Tim Tai, Senior Photographer

“Cleansed,” a play by British playwright Sarah Kane, premiered at the University Theater on Jan. 20.

“Cleansed” was Garrett Allen’s DRA ’24 thesis project, in which they were the director. The play tells the story of a woman named Grace, who is grieving the loss of her brother. In her grief, she decides to take his place at an institution for society’s “undesirables,” where the sadistic Tinker “cures” the patients. Through emotional monologues and shocking scenes, this play paints a tale of grief, love and hope. 

“Part of the experience of this play is to ground us,” Allen said. “What are you feeling? And why are you feeling the things that you’re feeling about these people?” They called the play, “an act of radical activation and reflection.”

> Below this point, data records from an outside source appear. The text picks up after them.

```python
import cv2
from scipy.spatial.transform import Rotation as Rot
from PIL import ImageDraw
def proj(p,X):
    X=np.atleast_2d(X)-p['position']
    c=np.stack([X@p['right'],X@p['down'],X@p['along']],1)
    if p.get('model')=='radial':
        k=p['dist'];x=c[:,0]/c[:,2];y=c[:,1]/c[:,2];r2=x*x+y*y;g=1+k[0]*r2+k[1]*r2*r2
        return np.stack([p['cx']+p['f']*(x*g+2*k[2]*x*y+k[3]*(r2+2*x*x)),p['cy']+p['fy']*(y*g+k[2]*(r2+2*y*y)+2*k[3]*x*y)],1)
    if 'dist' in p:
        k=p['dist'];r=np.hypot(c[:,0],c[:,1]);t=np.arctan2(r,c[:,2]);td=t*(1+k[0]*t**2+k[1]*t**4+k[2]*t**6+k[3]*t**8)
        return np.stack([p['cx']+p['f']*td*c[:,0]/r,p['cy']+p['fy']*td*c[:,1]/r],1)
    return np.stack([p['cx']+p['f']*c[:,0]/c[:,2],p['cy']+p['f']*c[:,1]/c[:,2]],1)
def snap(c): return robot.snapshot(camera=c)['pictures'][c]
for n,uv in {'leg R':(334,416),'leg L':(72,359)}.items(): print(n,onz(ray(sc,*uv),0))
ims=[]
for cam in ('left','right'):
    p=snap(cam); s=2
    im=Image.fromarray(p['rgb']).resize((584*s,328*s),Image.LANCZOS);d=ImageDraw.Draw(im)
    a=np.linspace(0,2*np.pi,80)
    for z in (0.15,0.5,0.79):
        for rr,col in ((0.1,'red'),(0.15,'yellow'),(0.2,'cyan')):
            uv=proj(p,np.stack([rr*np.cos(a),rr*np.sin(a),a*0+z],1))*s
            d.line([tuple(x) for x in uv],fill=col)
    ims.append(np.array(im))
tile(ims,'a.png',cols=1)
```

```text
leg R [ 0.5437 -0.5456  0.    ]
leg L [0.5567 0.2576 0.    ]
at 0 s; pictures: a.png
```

Allen proposed “Cleansed,” along with several other plays, for their senior thesis project. However, Allen said they were particularly drawn to this piece ever since they read it during their first year at Harvard. 

Unlike other shows at the Yale School of Drama, actors could choose to opt into the production as it was not given to actors as a formal assignment. When Allen proposed the show to their classmates, they said they were grateful that other students “saw the vision” for what the show could be.

This was one of the first major productions of the British play in the United States — the only other being an upcoming performance of the show at the Midtown Arts and Theater Center in Houston, Texas — and Allen had a unique interpretation of the show. 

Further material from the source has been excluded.